Wikipedia's New Review Process: Closing the Libeler’s Playground


Wikipedia is growing up and exercising more control over its content. In years past, the free encyclopedia provided me with such jewels as an exegesis of Smurf Communism (long since removed). More importantly, Wikipedia helped keep us at CMLP busy, by serving as the equivalent of a libeler’s attractive nuisance, providing an easily accessible platform for defamers the world over.  The defamed would sue their defamers, and often (futilely) go after Wikipedia as well, providing us with a bevy of opportunities to document the “hey-isn’t-this-strangelegal threat and the general ignorance of Section 230.

But all good things must come to an end. Yesterday, the Wikipedia Foundation announced that the English-Language site would now flag all proposed edits to * currently locked pages of live individuals.  Contributors used to the intoxicating immediacy of Wikipedia editing might need to get used to waiting * for editor approval. This system has already been in place for a year in the German-Language Wikipedia (ah, those order-loving Germans).  

This change will likely attract controversy by chilling new contributors and by possibly exacerbating a decline in overall edits. And of course, this process sets up the privileged class of knowledge gatekeepers that early evangelists for Wikipedia promised would never come to the site.

Don’t get me wrong. It is important to try to prevent the harmful and malicious spread of misinformation. Wikipedia has been ground zero for such attacks. Politicians and celebrities died only to be resurrected on page reversion, consultants were called child molesters, and most famously, a Kennedy family friend was implicated in the assassination of JFK and RFK.

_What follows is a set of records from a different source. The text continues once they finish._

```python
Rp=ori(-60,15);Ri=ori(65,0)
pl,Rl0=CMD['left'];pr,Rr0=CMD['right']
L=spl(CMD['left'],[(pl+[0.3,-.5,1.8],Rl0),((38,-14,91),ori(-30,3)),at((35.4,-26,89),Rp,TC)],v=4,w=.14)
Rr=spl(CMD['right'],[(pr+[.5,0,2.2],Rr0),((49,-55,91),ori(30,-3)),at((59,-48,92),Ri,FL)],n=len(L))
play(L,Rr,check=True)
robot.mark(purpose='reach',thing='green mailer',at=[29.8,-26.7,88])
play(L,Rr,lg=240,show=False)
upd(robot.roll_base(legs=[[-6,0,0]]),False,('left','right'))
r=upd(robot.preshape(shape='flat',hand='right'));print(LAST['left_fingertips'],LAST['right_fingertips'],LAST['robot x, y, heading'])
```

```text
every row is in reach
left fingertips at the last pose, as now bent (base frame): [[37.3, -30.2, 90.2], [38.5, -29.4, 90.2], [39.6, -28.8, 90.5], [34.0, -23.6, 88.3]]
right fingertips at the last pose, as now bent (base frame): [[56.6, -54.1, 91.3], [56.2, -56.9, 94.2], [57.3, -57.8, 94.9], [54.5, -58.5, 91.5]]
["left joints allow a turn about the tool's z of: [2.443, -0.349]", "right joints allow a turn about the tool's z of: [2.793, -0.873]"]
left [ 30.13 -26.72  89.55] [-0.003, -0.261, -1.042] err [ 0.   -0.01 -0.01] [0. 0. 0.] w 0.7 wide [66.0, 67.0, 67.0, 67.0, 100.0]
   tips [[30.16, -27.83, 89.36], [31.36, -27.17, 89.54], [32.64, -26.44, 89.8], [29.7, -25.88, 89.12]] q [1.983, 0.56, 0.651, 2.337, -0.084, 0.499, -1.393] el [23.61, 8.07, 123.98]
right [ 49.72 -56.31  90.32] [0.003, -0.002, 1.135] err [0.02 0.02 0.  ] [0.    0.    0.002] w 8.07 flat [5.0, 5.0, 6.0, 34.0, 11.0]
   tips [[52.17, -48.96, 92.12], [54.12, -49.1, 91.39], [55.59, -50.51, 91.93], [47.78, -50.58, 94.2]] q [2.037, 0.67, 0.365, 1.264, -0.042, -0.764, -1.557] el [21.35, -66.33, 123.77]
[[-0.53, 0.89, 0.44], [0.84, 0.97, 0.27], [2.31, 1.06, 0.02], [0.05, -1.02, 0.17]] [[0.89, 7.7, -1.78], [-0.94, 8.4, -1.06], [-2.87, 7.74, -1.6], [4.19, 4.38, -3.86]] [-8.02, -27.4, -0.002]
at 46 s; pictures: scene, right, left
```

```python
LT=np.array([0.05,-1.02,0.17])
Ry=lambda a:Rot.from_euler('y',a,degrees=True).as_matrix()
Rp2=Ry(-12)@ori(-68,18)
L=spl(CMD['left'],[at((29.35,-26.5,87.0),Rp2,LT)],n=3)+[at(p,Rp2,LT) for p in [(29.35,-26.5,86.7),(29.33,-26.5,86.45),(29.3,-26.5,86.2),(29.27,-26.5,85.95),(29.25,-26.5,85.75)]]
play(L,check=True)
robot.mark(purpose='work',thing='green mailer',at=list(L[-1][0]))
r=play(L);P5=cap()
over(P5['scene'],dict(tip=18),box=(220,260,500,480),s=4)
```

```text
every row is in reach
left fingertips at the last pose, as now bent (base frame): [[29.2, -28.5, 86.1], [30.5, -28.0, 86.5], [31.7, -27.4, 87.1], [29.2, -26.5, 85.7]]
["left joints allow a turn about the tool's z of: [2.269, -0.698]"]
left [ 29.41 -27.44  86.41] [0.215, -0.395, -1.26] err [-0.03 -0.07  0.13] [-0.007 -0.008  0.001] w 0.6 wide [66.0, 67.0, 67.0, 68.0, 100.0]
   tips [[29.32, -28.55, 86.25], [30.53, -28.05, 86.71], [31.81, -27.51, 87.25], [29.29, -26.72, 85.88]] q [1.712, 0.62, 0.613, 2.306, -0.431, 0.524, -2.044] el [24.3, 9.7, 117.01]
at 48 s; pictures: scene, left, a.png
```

But a move to ameliorate the situation is not costless. Wikipedia is not increasing its legal exposure (Section 230 covers providers who edit but do not change the substance of third-party content), but instead the site may be alienating the contributors of new information on which it used to depend. There is also a slippery slope argument that the editing layer could spread to other topics. It is easy to foresee that the estates of dead celebrities would ask for similar protections (e.g., "Elvis shot JFK."), as would inventors and patent holders (e.g., "The slip-n-slide is famous for ripping the limbs off small children.").  

While I am glad that Wikipedia is trying to close down its libel factory, I worry that valuable sources of information will be lost. They came first for the Marxist Smurfs; how long before they come for the Fabulous Moolah?

* These sentences originally stated that the flagging would apply to all pages for live individuals. 

(Andrew Moshirnia is a second-year law student at Harvard Law School and a regular CMLP blogger. He wishes you a smurfy day, comrade.)





Eh, not so sure I agree with the conclusions

Ok, I see the argument: this sort of flagging actually frees up articles that previously had been locked (now edits can be suggested where they couldn't before etc.). But I don't think this changes the thrust of my argument much -- a greater amount of protection to more articles with a possibility of editing lag (flag protections). My argument was that this sort of change was needed but that it might also have the impact of harming the mystique that Wikipedia has cultivated.


I think the largest issue is the barrier to becoming an editor

I've changed the post to clarify the scope of impacted articles. Again, I think protections are necessary, if only to stop the spread of bad data.

The bigger issue is the relative ease/difficulty of becoming an editor able to bypass the editing delay wall. If it only takes 10 edits on other, non-protected websites, then the barrier is so low that it would easily be overcome. If however the requirement gets bumped up at the end of the trial (which I imagine it will once trolls start to figure out how easy it is to bypass the system) then it will become a larger issue.